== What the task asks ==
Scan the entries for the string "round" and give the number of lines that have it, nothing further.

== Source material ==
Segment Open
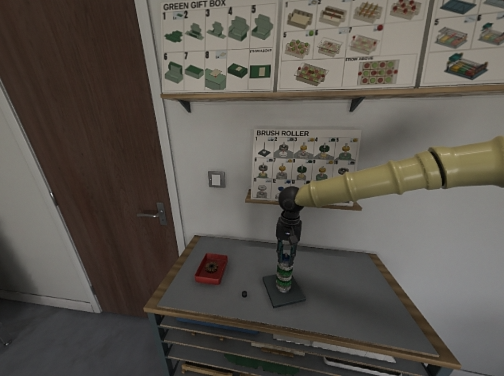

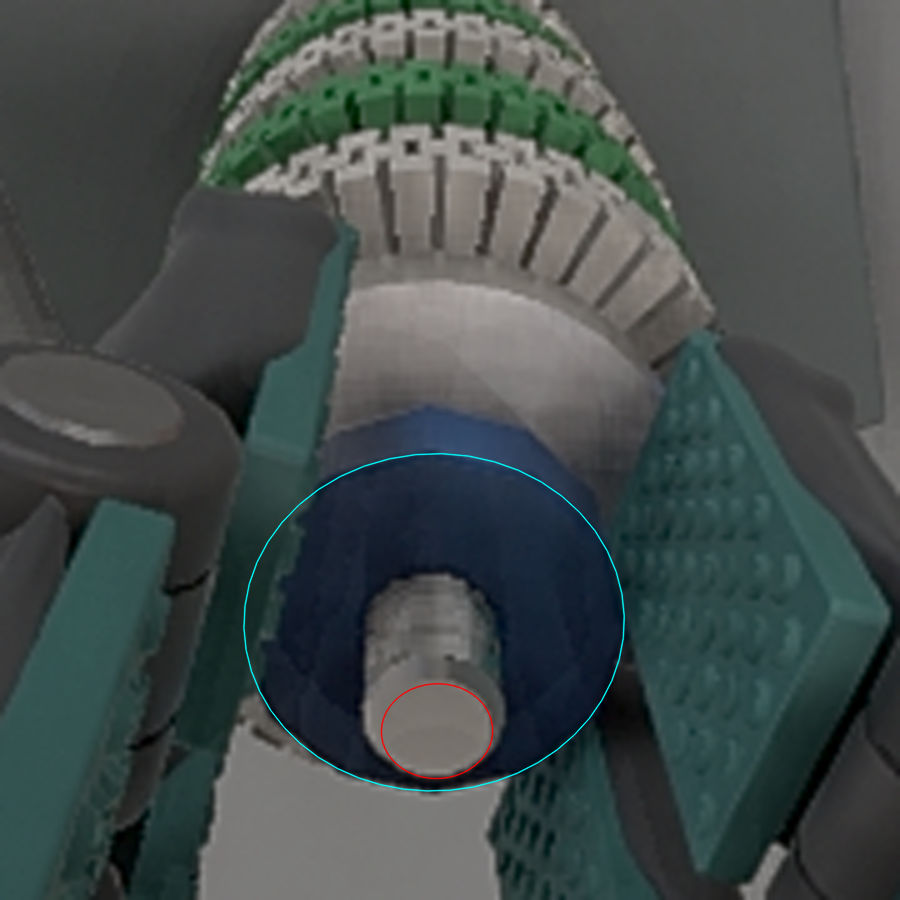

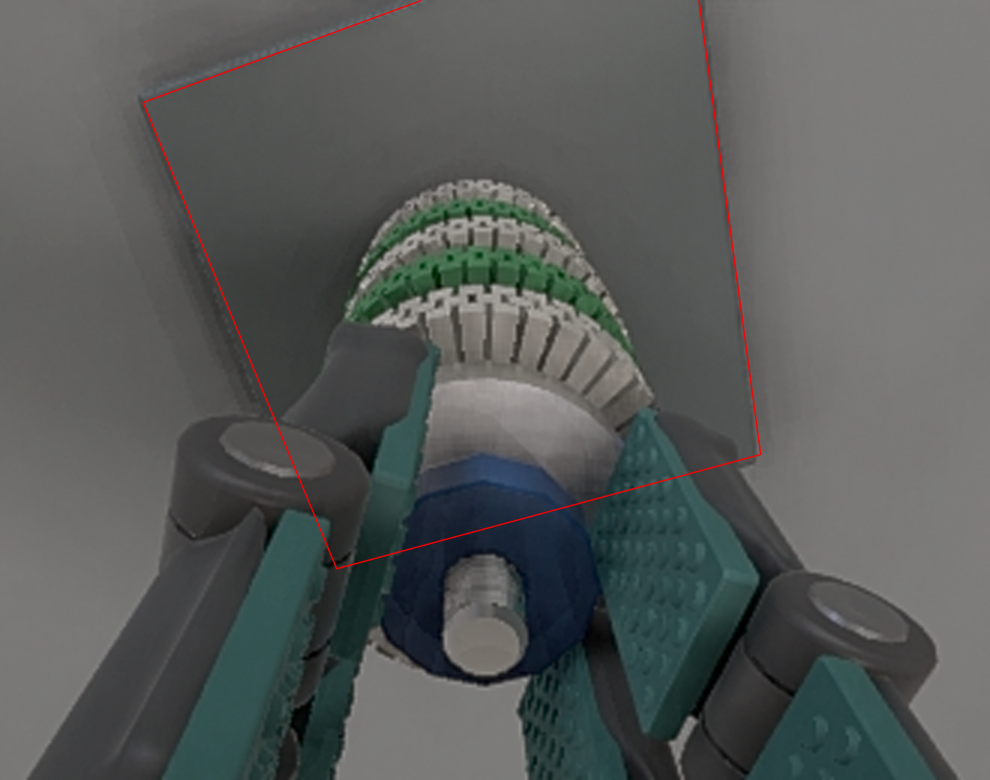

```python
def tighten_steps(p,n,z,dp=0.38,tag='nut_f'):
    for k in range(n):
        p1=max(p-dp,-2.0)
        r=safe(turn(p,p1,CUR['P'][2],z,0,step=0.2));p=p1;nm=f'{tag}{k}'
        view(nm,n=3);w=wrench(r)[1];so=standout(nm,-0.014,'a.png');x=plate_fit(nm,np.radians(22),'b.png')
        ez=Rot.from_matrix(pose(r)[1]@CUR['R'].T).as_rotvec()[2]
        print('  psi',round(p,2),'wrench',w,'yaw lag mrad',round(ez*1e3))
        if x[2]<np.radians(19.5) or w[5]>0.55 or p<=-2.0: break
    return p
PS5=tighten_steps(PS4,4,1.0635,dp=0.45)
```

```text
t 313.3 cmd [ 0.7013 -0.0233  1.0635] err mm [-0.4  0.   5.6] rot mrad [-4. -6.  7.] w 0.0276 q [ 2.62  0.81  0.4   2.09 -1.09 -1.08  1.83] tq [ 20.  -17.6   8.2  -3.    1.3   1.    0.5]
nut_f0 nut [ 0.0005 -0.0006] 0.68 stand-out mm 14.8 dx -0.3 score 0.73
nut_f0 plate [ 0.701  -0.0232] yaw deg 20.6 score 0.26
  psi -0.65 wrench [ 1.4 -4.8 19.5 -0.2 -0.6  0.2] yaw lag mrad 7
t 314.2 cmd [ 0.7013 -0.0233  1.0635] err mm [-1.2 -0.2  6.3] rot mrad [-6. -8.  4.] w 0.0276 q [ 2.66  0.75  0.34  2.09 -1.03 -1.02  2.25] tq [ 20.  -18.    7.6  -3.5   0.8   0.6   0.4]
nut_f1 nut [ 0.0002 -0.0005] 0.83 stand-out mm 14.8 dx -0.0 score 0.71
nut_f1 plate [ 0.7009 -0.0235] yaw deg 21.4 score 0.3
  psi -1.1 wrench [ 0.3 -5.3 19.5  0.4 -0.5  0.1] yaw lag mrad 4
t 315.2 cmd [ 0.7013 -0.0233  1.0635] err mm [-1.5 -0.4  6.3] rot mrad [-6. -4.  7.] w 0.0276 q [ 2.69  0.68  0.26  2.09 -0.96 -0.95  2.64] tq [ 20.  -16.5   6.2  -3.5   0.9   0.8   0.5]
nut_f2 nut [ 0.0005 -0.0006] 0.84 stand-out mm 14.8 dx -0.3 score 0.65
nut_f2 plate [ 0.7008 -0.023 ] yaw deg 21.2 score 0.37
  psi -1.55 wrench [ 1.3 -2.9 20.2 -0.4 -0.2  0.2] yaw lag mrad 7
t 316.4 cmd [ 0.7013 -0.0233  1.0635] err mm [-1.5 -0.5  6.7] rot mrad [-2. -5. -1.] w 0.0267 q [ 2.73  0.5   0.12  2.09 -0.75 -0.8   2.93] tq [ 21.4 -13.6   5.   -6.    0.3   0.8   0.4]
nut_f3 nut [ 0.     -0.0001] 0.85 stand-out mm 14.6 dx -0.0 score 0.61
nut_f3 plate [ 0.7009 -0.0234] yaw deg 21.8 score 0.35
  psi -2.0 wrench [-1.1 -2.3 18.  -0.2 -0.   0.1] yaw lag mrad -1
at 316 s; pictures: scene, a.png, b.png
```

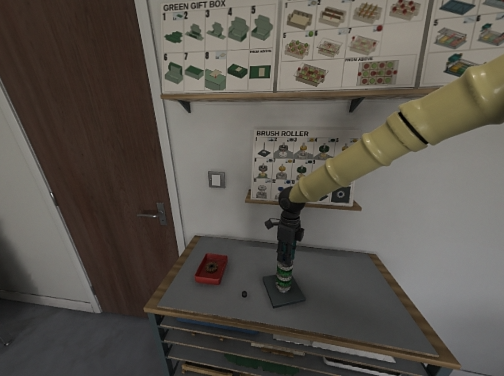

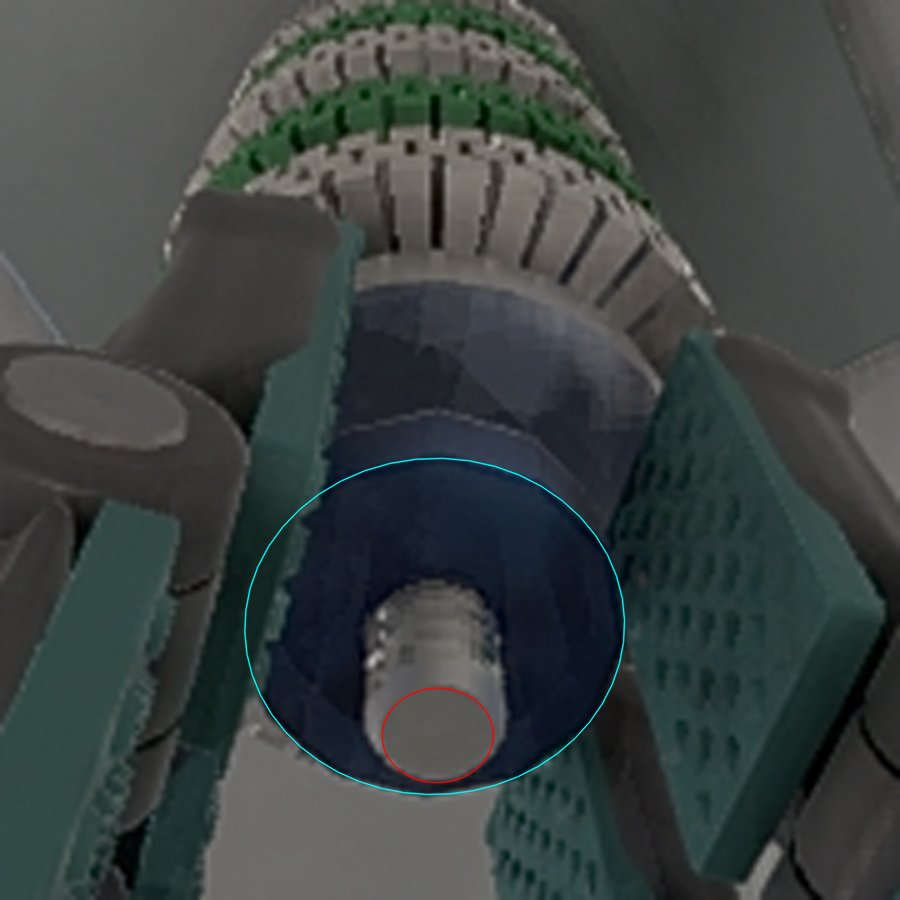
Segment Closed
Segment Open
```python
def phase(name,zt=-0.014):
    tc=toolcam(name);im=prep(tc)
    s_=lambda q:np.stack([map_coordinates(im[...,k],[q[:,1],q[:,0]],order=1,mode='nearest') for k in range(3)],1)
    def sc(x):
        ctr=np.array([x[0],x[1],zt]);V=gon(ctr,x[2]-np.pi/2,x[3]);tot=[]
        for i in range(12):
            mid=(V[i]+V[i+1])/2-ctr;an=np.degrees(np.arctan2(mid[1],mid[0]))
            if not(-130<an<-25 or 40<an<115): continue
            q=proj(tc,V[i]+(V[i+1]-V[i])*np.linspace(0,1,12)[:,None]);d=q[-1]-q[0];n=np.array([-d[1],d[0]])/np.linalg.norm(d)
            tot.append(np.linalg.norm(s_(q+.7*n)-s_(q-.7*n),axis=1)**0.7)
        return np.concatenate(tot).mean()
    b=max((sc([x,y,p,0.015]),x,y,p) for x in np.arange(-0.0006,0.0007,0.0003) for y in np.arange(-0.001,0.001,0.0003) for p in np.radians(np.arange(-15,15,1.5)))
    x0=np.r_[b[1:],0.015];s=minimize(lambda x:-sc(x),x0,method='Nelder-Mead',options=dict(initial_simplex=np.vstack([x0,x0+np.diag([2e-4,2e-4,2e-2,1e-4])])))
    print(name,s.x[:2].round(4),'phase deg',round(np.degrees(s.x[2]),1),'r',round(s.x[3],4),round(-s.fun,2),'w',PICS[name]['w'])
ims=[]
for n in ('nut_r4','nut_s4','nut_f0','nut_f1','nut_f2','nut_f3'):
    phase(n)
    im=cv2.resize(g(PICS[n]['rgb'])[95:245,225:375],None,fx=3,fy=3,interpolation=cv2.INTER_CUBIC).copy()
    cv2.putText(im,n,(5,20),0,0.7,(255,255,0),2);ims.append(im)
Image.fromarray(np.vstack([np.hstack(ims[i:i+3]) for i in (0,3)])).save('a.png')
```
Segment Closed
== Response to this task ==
2